If You Know You Know

Tiwul
Chapter #1

1: Before Us

Deru ombak disuatu sore, langit mulai mendung gelap, tidak ada cahaya matahari dilangit sore ini. Sujatmiko, pria berusai setengah abad itu berdiri diatas batu karang. Dihadapanya deru ombak lautan yang menerpa, sesekali air laut itu mengenai bagian kakinya.

“Jangan bergerak!” kata seseorang dengan baju serba hitam yang dilapisi anti peluru dibandannya.

“Anda sudah terkepung” katanya lagi dengan mengacungkan senjata.

Barisan orang berseragam polisi dengan muncung senjata yang hanya tertuju pada satu titik, Sujatmiko. Hamparan laut mejadi satu-satunya saksi air mata yang menetes dari kedua bola matanya. Lama menatap, Sujatmiko sedikit berbalik badan, tersenyum miring lalu kembali menatap hamparan lautan.

Langkah hati-hati para petugas mulai menghampiri Sujatmiko, ia merasakan akhir dari segala hidupnya, Sujatmiko kembali menjatuhkan air mata. Sebuah tangan menangkap seperempat kecil bagian jaket Sujatmiko, dengan cepat tangan itu menarik yang digengam membuat Sujatmiko terjatuh diantara batu karang. Langit mendung dengan awan tebal menjadi pandangan Sujatmiko sebelum semuanya berubah menjadi gelap.

*****

Dua jam Sujatmiko duduk berhadapan dengan anak buahnya, laptop di depan itu masih kosong tanpa tulisan bahkan titik yang di ketik. Sujatmiko masih diam, sementara mulut bawahannya sudah berbusa. Segelas kopi juga sudah kosong dengan ampas yang mulai lengket mengerak dibagian bawah. Sebuah ketukan terdengar beberapa kali, seorang dengan pakaian rapih berjas memasuki ruangan dengan tangan kosong.

“Pak?”.

“Belum buka mulut juga?”pertanyaan itu hanya dijawab dengan gelengan kepala.

“Baik kalo begitu” dia menarik kursi lalu duduk bersender “Tinggalkan kami berdua saja, kopi mu kan sudah habis, bikinkan yang baru, sekalian untuk saya dan Pak Sujatmiko”.

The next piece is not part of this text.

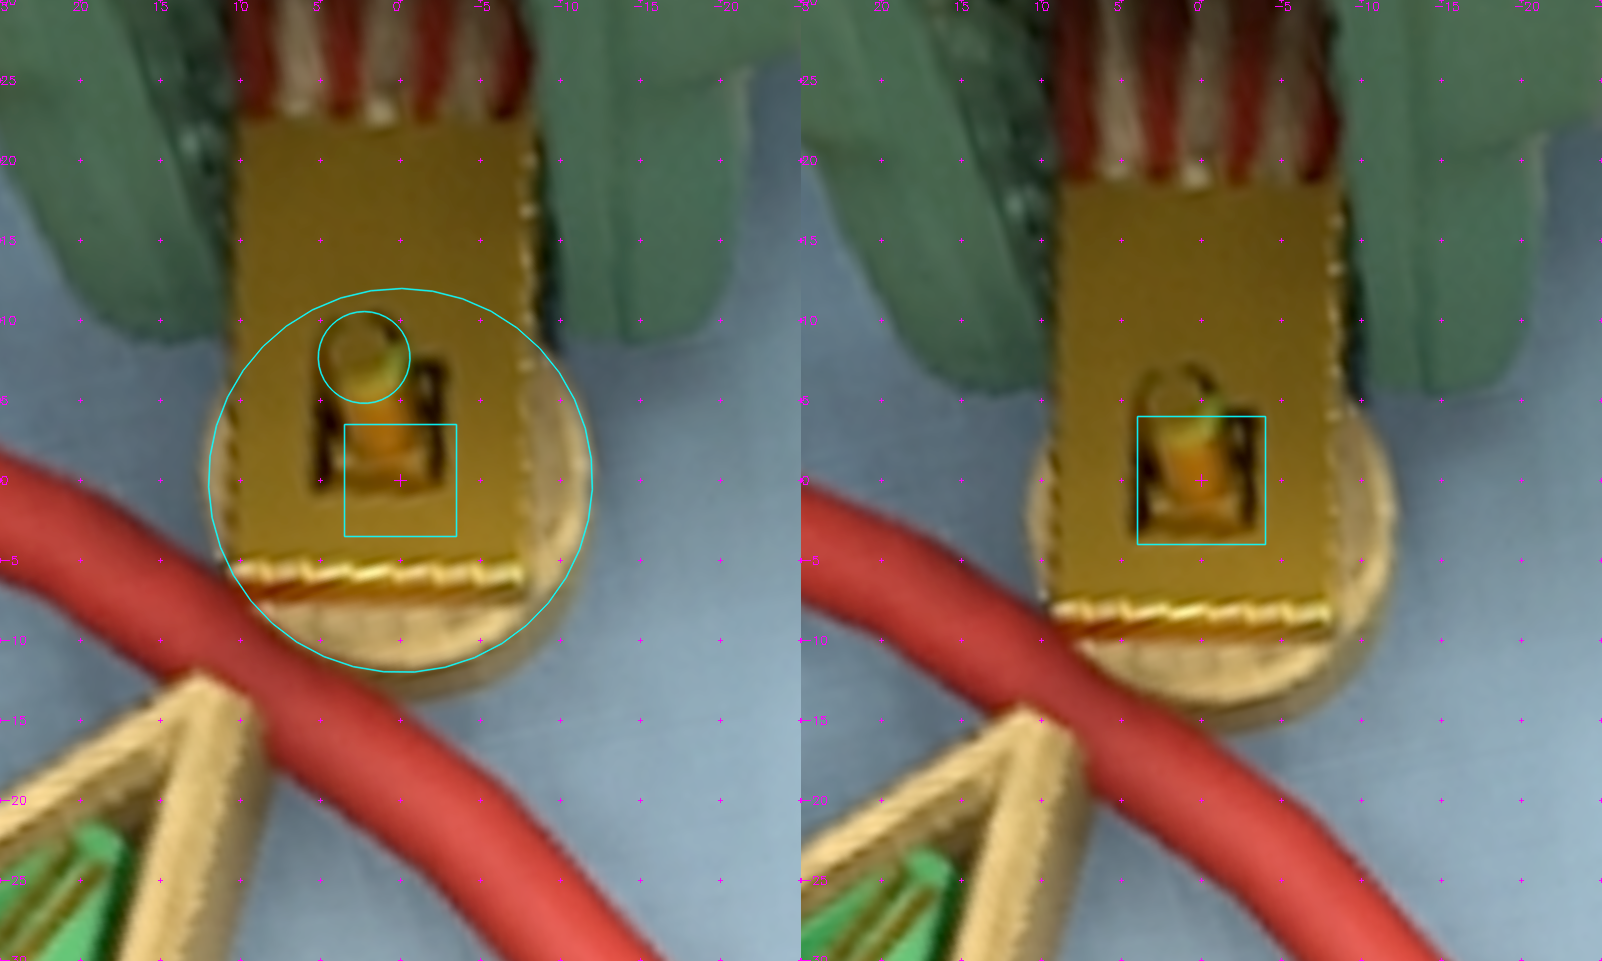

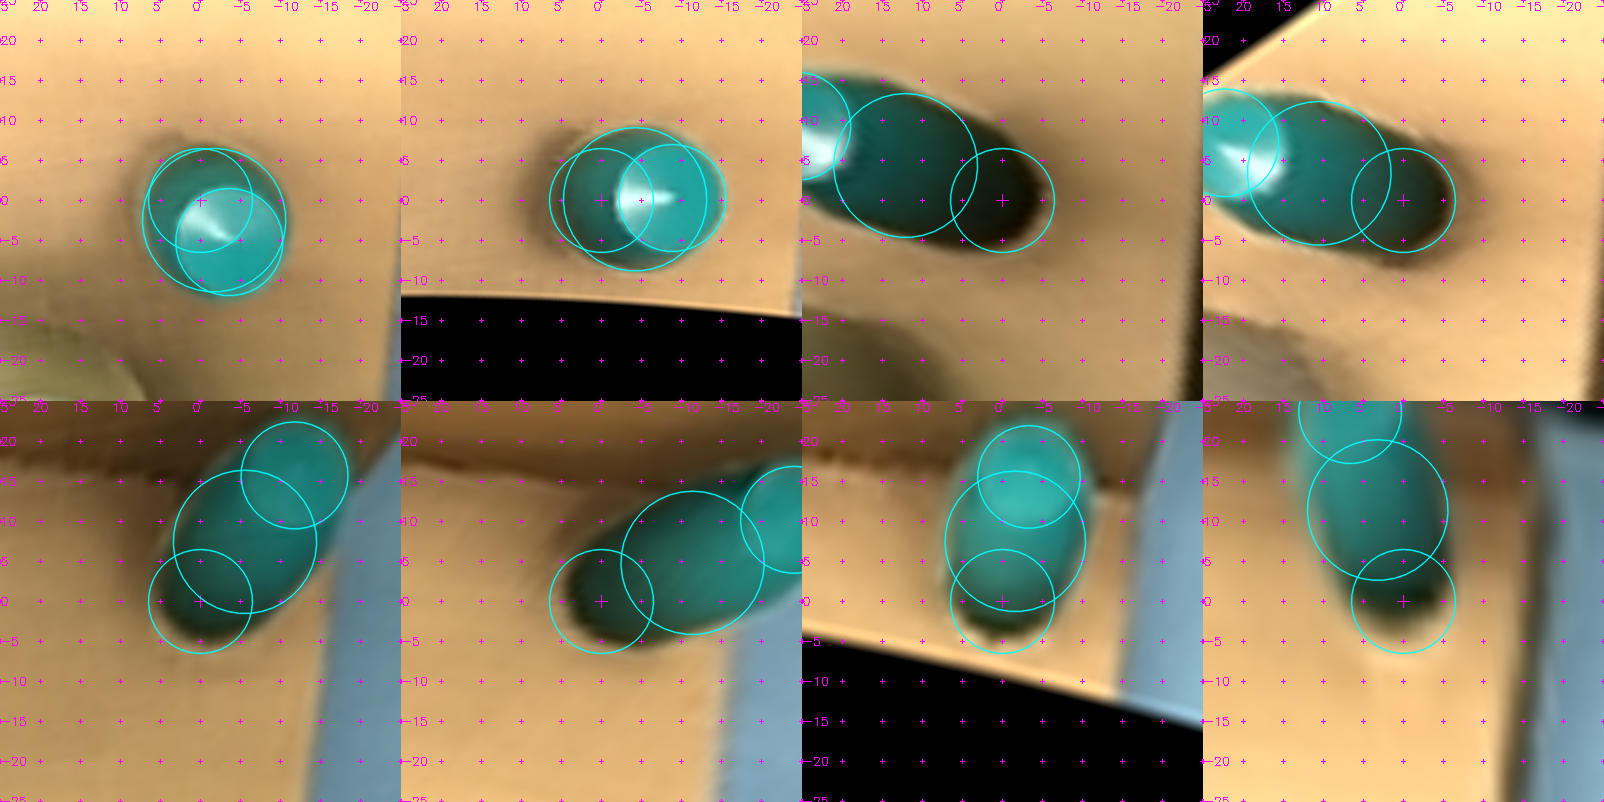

Pria paruh baya itu meninggalkan kursi dan laptop yang masih menyala, sementara Sujatmiko masih kokoh dengan kemauanya, sampai beberapa saat pria berjas itu terbatuk mendistrack pertahanan lawan bicaranya.

“Sudah makan?“ tanganya bergerak menyentuh gorengan dihadapanya.

“Di luar hujan, kebiasanya saya kalo hujan gini makan pisang goreng. Sambil ngobrol ngalor ngidul sama istri, ibu, anak. Cicak. Apa ajalah saya ajak ngomong kadang Bunda Maria juga saya ajak ngobrol. Gibahin orang juga pernah”.

“Pak, saya polisi juga kalo bapak lupa”.

“Hahaha… iya iya. Biar gak tegang Pak. Jaman dulu gak gini kan BAPnya?”.

6 TAHUN LALU

Ruangan gelap gulata itu diisi 5 orang dewasa berseragam lengkap dengan senjata dan penutup kepala, sementara 5 anak remaja yang bertelanjang berlutut dilantai tanpa alas. Kedua mata 5 remaja itu ditutup kain hitam tanpa celah, bahkan setitik cahaya lampu tidak bisa mereka lihat begitu saja. Suara langkah kaki dari sepatu yang berat terdengar mendekat ke arah mereka.

“Kalian ini masih kecil kenapa nekat?”.

“Salah saya apa Pak? Kenapa saya ditangkap?” tanya salah satu dari kelima remaja itu yang berakhir pada tendangan dibahu kirinya. Remaja itu tersungkur, mengaduh sakit, kaget dengan balasan yang tidak terduga.

Remaja di sampingnya memang tidak melihat, namun dia bisa merasakan ketakutan yang membara di dirinya. Disusul remaja lain yang mulai menangis mendengar salah satu dari mereka mengaduh. Raka, anak remaja berusai 14 tahun, mencoba berdiri dan berteriak mengumpat orang-orang yang mencoba melukainya.

“Eh kamu, siapa yang ngajarin kalian?!” kata salah satu dari polisi lalu menarik lengan Raka.

“Oh anak bandel rupanya, kecil-kecil udah punya tato”.